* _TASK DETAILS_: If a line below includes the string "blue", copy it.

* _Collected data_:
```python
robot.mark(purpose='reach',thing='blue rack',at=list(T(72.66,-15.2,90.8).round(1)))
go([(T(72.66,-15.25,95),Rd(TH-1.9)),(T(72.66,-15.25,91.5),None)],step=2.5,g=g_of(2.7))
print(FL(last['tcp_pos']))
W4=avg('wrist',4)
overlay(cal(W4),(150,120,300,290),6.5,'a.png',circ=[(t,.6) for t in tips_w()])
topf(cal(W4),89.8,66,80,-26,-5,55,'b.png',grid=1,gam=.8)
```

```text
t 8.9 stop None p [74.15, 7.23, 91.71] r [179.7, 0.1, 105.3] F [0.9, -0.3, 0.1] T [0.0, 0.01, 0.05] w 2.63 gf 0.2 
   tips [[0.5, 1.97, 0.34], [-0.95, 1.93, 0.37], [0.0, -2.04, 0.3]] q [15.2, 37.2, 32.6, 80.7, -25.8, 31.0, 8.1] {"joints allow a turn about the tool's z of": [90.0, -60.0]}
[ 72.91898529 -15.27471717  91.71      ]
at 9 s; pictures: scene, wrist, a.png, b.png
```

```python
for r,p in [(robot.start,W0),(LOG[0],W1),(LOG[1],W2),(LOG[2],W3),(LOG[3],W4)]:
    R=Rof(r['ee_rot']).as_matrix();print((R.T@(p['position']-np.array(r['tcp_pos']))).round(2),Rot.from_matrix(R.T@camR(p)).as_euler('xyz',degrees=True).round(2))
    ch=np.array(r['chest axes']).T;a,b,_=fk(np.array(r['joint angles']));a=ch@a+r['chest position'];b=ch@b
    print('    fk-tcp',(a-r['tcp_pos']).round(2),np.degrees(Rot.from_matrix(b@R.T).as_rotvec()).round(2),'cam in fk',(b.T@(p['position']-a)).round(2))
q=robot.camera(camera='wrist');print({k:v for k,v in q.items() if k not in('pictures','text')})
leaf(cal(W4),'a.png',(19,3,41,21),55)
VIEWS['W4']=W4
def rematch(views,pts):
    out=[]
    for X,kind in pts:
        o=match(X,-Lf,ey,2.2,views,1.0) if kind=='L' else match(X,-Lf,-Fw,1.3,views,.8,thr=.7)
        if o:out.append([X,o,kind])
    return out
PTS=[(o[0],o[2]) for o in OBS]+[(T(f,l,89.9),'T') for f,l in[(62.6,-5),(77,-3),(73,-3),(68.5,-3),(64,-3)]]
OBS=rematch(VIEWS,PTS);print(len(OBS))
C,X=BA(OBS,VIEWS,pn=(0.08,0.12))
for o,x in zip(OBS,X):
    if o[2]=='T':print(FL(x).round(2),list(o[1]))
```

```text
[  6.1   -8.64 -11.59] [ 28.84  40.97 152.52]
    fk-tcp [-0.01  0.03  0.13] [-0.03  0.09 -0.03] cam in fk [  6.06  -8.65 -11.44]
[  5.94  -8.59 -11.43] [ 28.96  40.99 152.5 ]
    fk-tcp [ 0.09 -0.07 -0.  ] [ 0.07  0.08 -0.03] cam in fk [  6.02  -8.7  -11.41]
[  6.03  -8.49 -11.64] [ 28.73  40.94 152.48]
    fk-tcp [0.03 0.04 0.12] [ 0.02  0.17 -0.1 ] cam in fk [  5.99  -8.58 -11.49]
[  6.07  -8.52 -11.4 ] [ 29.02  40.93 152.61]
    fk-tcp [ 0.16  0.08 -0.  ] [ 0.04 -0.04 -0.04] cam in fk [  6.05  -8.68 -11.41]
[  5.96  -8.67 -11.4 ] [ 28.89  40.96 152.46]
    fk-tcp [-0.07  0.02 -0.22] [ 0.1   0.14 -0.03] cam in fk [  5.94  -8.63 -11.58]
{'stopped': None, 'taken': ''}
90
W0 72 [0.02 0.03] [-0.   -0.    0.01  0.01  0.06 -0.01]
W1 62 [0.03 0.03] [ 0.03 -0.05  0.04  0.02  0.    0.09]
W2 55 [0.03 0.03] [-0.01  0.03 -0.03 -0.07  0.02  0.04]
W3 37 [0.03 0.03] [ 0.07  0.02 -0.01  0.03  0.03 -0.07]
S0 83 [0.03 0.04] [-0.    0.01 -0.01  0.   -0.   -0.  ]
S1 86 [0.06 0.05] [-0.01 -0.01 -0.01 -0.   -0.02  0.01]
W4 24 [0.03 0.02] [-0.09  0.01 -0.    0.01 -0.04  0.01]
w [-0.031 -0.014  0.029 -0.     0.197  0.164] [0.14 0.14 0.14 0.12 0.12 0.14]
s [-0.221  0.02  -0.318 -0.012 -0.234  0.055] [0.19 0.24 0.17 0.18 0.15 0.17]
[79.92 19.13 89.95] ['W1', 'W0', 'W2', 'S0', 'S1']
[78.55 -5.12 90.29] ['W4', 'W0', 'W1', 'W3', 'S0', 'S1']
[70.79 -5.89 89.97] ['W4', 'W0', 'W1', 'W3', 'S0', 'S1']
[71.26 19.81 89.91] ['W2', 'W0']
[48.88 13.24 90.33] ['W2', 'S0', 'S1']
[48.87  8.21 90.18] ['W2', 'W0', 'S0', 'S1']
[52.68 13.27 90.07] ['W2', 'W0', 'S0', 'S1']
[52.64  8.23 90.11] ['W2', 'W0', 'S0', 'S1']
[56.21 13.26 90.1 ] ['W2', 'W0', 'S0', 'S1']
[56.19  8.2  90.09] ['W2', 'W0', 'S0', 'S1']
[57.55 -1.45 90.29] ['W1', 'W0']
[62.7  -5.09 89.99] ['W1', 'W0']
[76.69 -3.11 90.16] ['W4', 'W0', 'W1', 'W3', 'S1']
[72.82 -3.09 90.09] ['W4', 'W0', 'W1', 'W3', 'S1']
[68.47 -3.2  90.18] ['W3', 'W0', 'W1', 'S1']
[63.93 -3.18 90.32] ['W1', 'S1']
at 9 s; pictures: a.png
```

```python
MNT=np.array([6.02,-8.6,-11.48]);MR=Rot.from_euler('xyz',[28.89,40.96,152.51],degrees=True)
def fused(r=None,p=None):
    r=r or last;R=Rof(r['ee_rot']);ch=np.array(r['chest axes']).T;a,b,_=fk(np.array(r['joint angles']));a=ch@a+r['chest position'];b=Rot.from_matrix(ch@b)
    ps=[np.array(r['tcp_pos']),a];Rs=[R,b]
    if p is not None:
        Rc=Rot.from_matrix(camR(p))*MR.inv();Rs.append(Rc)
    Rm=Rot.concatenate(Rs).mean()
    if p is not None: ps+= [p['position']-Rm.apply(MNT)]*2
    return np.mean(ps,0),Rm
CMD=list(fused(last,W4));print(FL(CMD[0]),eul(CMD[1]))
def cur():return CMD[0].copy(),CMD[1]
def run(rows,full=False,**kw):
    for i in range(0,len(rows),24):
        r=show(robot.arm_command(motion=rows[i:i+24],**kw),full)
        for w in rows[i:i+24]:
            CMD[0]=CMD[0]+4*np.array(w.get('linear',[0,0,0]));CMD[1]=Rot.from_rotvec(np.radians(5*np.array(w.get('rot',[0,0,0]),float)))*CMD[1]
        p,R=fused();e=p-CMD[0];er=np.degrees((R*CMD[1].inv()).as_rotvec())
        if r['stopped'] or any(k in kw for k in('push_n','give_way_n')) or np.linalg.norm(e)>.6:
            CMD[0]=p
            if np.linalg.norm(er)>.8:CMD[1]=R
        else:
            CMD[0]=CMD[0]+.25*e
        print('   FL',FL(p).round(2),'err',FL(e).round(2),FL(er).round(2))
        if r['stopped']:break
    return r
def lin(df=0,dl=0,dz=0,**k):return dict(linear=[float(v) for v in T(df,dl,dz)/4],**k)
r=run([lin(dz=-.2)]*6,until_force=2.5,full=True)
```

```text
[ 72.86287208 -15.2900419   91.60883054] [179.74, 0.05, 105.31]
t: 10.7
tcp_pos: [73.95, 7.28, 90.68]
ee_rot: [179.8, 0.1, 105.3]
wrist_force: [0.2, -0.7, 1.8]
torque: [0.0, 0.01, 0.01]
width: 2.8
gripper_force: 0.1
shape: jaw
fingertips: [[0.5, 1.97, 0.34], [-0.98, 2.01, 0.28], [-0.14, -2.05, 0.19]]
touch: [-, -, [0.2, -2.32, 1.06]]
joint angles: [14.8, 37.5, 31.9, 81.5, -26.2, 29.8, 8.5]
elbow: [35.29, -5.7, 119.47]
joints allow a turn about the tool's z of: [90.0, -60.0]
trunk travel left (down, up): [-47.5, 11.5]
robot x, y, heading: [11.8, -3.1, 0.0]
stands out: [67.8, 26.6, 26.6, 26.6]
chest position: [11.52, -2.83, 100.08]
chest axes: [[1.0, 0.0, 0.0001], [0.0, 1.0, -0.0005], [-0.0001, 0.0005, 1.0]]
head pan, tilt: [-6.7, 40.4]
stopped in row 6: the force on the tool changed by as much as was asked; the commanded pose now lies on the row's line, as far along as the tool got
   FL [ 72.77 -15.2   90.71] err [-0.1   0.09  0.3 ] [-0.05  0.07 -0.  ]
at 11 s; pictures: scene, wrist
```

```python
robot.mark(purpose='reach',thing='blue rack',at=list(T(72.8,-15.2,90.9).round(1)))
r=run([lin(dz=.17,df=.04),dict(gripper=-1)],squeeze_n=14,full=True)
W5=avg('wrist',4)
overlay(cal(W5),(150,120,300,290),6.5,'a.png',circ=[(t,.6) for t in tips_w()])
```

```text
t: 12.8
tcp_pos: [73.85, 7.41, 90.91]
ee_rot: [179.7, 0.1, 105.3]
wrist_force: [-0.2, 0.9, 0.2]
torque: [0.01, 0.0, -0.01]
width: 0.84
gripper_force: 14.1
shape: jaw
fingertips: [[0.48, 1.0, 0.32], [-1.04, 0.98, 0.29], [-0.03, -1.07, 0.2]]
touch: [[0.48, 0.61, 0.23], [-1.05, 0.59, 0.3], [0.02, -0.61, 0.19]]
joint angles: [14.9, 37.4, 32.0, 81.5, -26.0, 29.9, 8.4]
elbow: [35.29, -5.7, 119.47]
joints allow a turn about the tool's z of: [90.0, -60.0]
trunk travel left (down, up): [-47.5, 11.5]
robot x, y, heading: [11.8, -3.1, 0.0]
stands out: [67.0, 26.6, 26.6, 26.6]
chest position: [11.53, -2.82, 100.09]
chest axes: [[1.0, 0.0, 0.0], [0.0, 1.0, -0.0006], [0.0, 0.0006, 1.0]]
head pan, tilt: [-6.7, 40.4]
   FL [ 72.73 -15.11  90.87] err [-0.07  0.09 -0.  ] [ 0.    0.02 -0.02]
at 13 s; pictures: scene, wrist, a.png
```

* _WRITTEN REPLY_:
robot.mark(purpose='reach',thing='blue rack',at=list(T(72.66,-15.2,90.8).round(1)))
robot.mark(purpose='reach',thing='blue rack',at=list(T(72.8,-15.2,90.9).round(1)))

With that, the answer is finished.